SUBANG,INDOMETRO.ID — Polres Subang kembali menunjukkan komitmennya dalam memberantas aksi kekerasan jalanan yang meresahkan masyarakat. Jajaran Polsek Purwadadi berhasil mengungkap kasus pengeroyokan terhadap seorang teknisi WiFi yang terjadi di Jalan Raya Kalijati–Sukamandi, Desa Belendung, Kecamatan Purwadadi, Kabupaten Subang.
Peristiwa tersebut terjadi pada Minggu, 16 Agustus 2026, ketika korban berinisial YH (30) bersama rekannya sedang melakukan perbaikan jaringan internet di lokasi kejadian.
Saat tengah bekerja, korban tiba-tiba didatangi rombongan pengendara sepeda motor yang jumlahnya diperkirakan mencapai 10 kendaraan. Sejumlah orang dalam rombongan tersebut diketahui membawa senjata tajam jenis corbek atau celurit panjang.
Merasa terancam, korban bersama rekannya berupaya menyelamatkan diri dengan meninggalkan lokasi. Namun, rombongan tersebut justru melakukan pengejaran hingga korban mengalami kecelakaan dan terjatuh.
Dalam kondisi korban terjatuh, sejumlah pelaku kemudian melakukan pengeroyokan secara bersama-sama. Bahkan, senjata tajam turut digunakan dalam aksi tersebut sebelum para pelaku melarikan diri.
Akibat kejadian itu, korban mengalami luka serius. Jari telunjuk tangan kanannya terputus. Selain itu, korban juga mengalami luka robek pada kepala dan kaki serta luka pada bagian punggung.

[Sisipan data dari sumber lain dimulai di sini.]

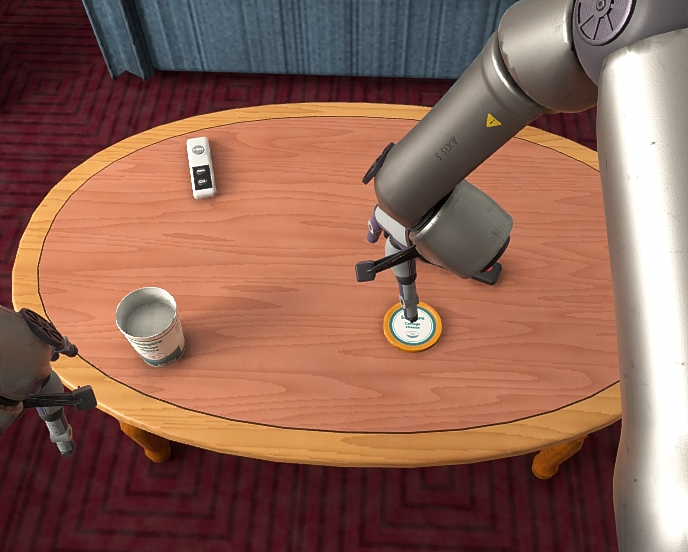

Kapolres Subang AKBP Andi Purwanto mengatakan, setelah menerima laporan, personel Polsek Purwadadi langsung melakukan serangkaian penyelidikan untuk mengidentifikasi para pelaku.
Hasil penyelidikan membuahkan hasil. Polisi berhasil mengamankan dua orang tersangka berinisial RN dan AZ di tempat berbeda.

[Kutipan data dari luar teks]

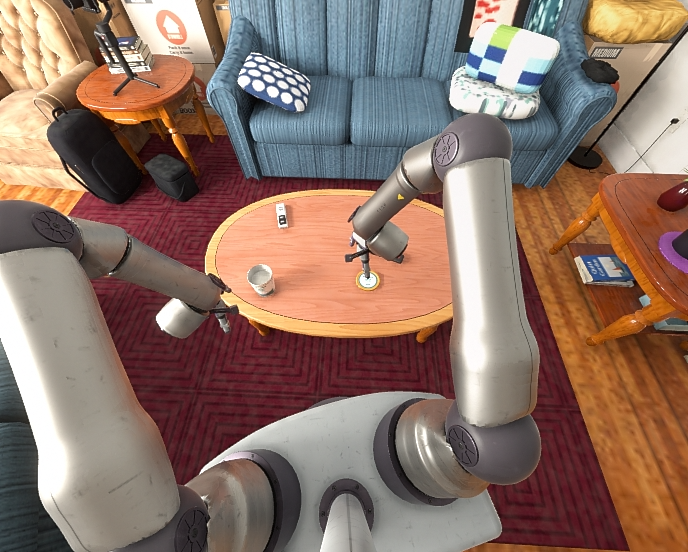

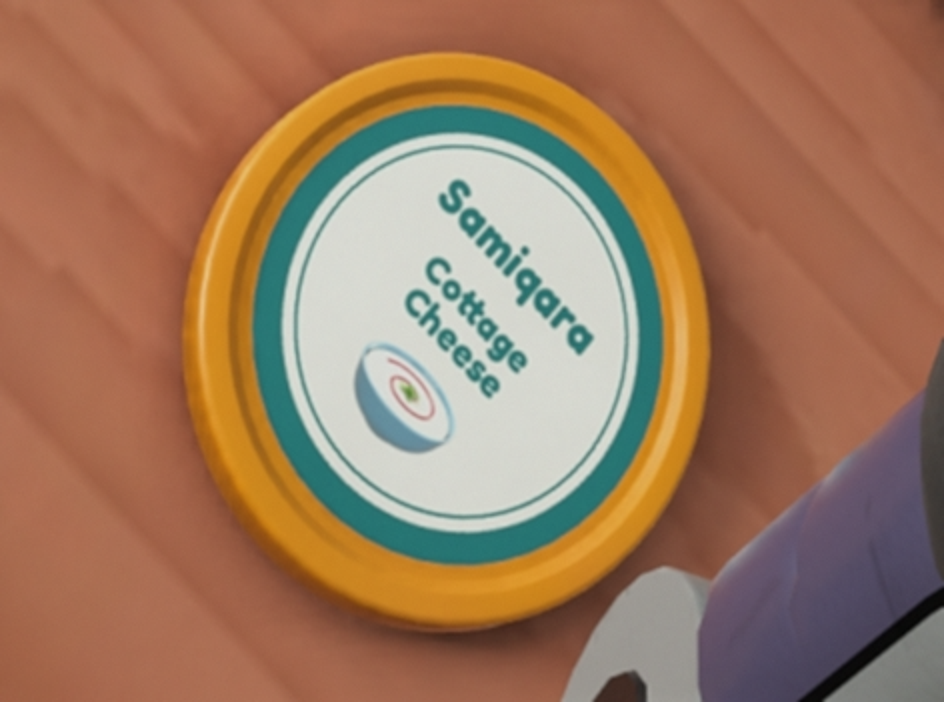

“Kedua tersangka sudah kami amankan dan ditahan untuk menjalani proses hukum. Kami juga masih melakukan pengejaran terhadap pelaku lainnya yang sudah berhasil diidentifikasi,” ujar Kapolres Subang.

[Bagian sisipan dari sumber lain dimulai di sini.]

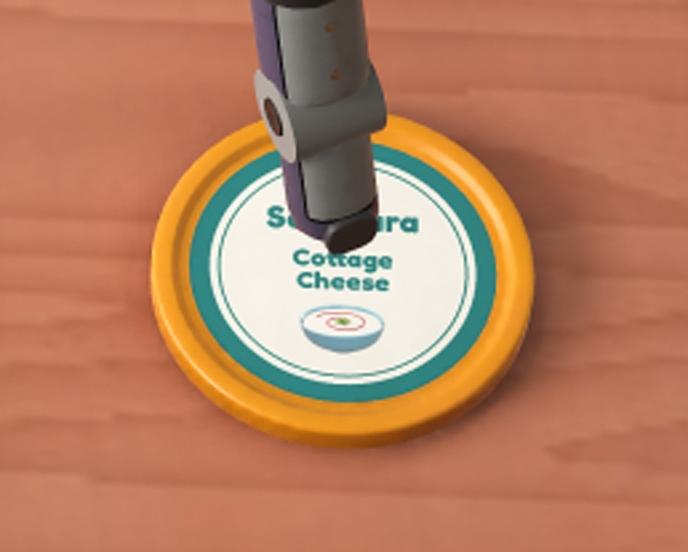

Selain mengamankan dua tersangka, polisi telah mengidentifikasi lima pelaku lainnya yang kini masuk dalam daftar pencarian
Dari pengungkapan perkara tersebut, petugas turut menyita sejumlah barang bukti berupa 13 buah celurit panjang atau corbek, pakaian dan celana milik korban, satu unit telepon seluler, serta satu unit sepeda motor.
Polres Subang menegaskan tidak akan memberikan ruang bagi kelompok yang melakukan kekerasan maupun aksi jalanan dengan menggunakan senjata tajam. Penegakan hukum akan terus dilakukan demi menciptakan rasa aman bagi masyarakat di wilayah Kabupaten Subang.
Atas perbuatannya, kedua tersangka dijerat Pasal 262 ayat (1) dan ayat (3) Undang-Undang Republik Indonesia Nomor 1 Tahun 2023 tentang KUHPidana, dengan ancaman hukuman pidana penjara paling lama sembilan tahun.
Udin


Posting Komentar untuk "Polsek Purwadadi Ringkus 2 Pengeroyok Teknisi WiFi di Subang, 5 Pelaku Buron"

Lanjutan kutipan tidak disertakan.